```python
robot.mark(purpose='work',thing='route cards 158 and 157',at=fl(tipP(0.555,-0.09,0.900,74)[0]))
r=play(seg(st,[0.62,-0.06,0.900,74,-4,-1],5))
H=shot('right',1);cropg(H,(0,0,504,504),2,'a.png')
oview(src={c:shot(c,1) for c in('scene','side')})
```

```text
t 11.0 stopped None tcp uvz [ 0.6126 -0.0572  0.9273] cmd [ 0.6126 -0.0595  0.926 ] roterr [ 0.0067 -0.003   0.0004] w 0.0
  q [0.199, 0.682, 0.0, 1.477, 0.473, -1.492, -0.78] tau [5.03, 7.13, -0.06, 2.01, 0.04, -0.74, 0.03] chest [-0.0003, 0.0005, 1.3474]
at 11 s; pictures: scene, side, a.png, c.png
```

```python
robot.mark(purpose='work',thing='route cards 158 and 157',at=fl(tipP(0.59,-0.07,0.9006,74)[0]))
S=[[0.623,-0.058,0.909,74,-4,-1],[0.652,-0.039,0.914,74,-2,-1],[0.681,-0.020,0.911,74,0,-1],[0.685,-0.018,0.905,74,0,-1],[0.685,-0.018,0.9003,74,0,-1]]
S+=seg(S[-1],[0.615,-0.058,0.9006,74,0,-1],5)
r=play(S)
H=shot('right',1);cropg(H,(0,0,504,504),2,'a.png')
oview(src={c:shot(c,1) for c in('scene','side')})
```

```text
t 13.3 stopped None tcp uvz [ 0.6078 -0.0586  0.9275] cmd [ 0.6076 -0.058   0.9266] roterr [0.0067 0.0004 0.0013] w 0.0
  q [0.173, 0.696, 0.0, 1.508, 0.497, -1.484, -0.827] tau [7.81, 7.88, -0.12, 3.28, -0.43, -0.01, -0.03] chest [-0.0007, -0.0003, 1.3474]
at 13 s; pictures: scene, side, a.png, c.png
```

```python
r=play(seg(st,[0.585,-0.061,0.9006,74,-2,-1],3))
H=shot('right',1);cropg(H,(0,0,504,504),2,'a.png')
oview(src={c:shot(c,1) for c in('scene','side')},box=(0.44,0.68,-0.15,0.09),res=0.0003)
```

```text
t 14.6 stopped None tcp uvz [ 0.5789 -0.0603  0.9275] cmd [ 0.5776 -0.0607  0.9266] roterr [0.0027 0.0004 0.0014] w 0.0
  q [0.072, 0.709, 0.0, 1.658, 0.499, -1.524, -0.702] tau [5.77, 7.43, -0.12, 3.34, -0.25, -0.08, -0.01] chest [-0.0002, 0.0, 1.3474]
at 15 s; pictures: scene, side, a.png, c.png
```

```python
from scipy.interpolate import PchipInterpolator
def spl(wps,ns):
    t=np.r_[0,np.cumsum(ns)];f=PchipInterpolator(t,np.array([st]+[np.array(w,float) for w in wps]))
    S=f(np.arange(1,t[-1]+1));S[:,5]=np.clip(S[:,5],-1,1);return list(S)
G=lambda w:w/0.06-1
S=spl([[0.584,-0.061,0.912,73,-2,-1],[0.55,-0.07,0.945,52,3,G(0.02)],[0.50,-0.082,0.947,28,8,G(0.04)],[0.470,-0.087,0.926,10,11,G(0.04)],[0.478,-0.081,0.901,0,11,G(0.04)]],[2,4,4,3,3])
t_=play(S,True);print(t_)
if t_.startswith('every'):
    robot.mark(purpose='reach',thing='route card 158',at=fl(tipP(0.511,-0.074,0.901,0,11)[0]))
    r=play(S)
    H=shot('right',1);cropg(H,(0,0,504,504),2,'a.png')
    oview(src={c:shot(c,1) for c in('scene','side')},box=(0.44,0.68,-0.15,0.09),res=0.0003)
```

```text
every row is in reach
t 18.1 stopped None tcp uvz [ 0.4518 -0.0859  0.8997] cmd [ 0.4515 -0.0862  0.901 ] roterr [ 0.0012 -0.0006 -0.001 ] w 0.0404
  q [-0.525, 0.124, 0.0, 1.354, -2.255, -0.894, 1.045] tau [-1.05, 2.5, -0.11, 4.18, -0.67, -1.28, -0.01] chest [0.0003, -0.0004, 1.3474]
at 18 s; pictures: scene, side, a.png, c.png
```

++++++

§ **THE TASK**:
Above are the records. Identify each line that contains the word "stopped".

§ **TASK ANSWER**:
t 11.0 stopped None tcp uvz [ 0.6126 -0.0572  0.9273] cmd [ 0.6126 -0.0595  0.926 ] roterr [ 0.0067 -0.003   0.0004] w 0.0
t 13.3 stopped None tcp uvz [ 0.6078 -0.0586  0.9275] cmd [ 0.6076 -0.058   0.9266] roterr [0.0067 0.0004 0.0013] w 0.0
t 14.6 stopped None tcp uvz [ 0.5789 -0.0603  0.9275] cmd [ 0.5776 -0.0607  0.9266] roterr [0.0027 0.0004 0.0014] w 0.0
t 18.1 stopped None tcp uvz [ 0.4518 -0.0859  0.8997] cmd [ 0.4515 -0.0862  0.901 ] roterr [ 0.0012 -0.0006 -0.001 ] w 0.0404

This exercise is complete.